NHibernate Deep Dive

This repo contains code samples originally prepared for an internal company presentation. Code samples are prepared in a form of unit tests, each presenting a particular aspect of NHibernate library. Tests are partitioned into categories covering major features of NHibernate

How to use the code?

Just run all the tests in the solution and browse the results. The names of tests are self-explanatory. You will need a database to run the samples. The code is pre-configured to run against a default local instance of Microsoft SQL Server 2008. It can be reconfigured, however, to run against any RDBMS supported by NHibernate.

The basics

The first thing you learn about NHibernate is that it supports basic CRUD (Create, Read, Update, Delete) operations.

All the examples are based on the same set of classes forming a simple domain model of customers and orders. There are customers each having a collection of orders. Orders can be categorized -- each order can be assigned 0 or more categories. Customers come in 2 flavors: there are preferred customers and bulk customers.

Inheritance

Inheritance is one the major cause of so-called Object-Relational Mismatch. Relational world does not have a concept of inheritance so it must be emulated on top of relational concepts like tables, primary and foreign keys and relations.

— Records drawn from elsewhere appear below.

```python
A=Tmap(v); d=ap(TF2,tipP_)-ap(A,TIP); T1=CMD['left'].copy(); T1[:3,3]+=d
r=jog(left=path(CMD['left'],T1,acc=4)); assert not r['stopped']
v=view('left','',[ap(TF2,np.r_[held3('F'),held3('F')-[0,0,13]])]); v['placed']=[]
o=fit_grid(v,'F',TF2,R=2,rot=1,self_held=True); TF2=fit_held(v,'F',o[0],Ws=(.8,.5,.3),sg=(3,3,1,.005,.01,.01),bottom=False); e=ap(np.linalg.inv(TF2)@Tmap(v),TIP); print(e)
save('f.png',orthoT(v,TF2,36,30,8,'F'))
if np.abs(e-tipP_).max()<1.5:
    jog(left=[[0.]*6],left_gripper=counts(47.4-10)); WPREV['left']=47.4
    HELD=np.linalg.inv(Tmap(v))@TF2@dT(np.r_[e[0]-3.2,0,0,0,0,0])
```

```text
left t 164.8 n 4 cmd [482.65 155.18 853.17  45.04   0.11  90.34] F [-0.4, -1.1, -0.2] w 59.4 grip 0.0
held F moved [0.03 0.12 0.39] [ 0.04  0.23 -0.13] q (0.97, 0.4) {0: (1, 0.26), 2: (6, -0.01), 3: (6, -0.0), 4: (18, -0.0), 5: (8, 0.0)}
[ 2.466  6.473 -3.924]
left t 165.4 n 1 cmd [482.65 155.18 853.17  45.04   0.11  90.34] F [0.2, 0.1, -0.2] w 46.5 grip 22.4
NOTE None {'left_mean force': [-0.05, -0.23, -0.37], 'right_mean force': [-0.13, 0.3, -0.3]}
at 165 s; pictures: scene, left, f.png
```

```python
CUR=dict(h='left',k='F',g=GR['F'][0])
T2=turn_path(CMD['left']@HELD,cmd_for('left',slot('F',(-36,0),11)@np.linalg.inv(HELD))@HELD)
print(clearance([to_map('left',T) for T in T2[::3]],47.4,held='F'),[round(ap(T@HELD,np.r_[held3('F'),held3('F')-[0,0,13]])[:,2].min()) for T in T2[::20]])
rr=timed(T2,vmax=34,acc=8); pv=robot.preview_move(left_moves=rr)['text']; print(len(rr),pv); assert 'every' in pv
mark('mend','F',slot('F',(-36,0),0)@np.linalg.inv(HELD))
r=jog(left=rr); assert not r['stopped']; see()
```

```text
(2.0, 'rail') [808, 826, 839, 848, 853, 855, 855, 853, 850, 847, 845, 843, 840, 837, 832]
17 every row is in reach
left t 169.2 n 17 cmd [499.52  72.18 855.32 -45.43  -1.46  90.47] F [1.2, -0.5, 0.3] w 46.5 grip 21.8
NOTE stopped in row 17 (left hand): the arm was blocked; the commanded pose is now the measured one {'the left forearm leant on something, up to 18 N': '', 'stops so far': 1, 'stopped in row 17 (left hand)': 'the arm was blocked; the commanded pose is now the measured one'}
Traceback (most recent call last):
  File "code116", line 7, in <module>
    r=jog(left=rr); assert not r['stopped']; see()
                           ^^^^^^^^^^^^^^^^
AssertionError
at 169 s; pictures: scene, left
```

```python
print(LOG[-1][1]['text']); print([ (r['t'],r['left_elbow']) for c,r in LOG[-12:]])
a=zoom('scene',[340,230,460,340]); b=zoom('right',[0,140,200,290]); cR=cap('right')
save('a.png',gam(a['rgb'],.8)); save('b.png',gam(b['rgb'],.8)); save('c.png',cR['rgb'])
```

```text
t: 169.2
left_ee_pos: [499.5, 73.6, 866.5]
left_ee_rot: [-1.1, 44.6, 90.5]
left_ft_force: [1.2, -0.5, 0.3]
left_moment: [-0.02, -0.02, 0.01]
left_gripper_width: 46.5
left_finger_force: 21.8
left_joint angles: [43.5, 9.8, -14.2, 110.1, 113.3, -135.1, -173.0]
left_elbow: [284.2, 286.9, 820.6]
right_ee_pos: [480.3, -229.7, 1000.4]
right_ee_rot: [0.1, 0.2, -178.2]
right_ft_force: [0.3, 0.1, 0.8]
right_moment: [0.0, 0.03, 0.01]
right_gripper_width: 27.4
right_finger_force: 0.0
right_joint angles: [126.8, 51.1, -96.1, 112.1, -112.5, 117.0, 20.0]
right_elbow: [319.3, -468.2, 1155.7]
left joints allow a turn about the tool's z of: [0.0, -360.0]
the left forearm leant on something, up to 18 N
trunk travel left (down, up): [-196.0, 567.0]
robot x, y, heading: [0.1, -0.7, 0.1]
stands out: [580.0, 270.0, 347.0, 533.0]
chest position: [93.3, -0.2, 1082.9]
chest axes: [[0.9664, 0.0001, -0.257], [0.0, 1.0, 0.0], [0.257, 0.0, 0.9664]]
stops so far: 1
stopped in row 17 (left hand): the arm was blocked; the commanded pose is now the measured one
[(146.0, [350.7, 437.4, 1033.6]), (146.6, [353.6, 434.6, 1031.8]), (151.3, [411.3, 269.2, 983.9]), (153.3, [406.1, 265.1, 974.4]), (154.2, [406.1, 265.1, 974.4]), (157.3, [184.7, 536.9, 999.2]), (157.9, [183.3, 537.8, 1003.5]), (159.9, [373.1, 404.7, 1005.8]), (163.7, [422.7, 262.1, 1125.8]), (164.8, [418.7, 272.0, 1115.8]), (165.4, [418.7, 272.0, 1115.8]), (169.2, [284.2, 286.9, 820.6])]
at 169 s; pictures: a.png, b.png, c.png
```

There are three primary strategies for implementing inheritance on top of relational store and all of them are fully supported by NHibernate. Each of them has both advantages and disadvantages so when in need of using inheritance, make a conscious decission.

Table per class hierarchy

This strategy is the simplest from the relational schema point of view. There is only one table for the whole inheritance hierarchy and it stores all the objects. The concrete classes of objects are stored in a column called discriminator column in a customizable form (an integral value, a name of even a fully qualified class name). Using one table to store all kinds of objects requires that columns specific to one concrete class are nullable. From relational purity point of view, this is of course a major drawback. On the other hand, using single table make polymorphic queries (queries for abstract classes, returning instances of various concrete classes) easy to implement and performant at runtime (no joins required).

Table per class

This strategy uses one table for each class in the hierarchy, no matter if the class is abstract or concrete. The effect is, when searching for objects of particular class, at least 2 (parent and child) tables must be joined to obtain a complete result set. If the inheritance chain is longer then 2 elements, there would be more joins. This obviously complicates greatly implementing polymorphic queries. To be fair, table per class hierarchy has also some advantages. The most notable is it results in an elegant relational model which can be easily understood by itself.

Table per concrete class

This is a compromise between the former two strategies. It uses a distinct table for each concrete (leaf) class in the inheritance tree. If retains some advantages of table per hierarchy (polymorphic queries are relatively simple, requiring only UNION SQL clause) while resulting in a fairly clean (no nullable columns) relational model.

Second level cache

Second level cache is one of the most powerful (and distinguishing) features of NHibernate yet is it also one of the least known. What is it? Second level cache allows to share object instances between NHibernate sessions. Once objects are loaded into memory, they are available for all threads without need to go to database.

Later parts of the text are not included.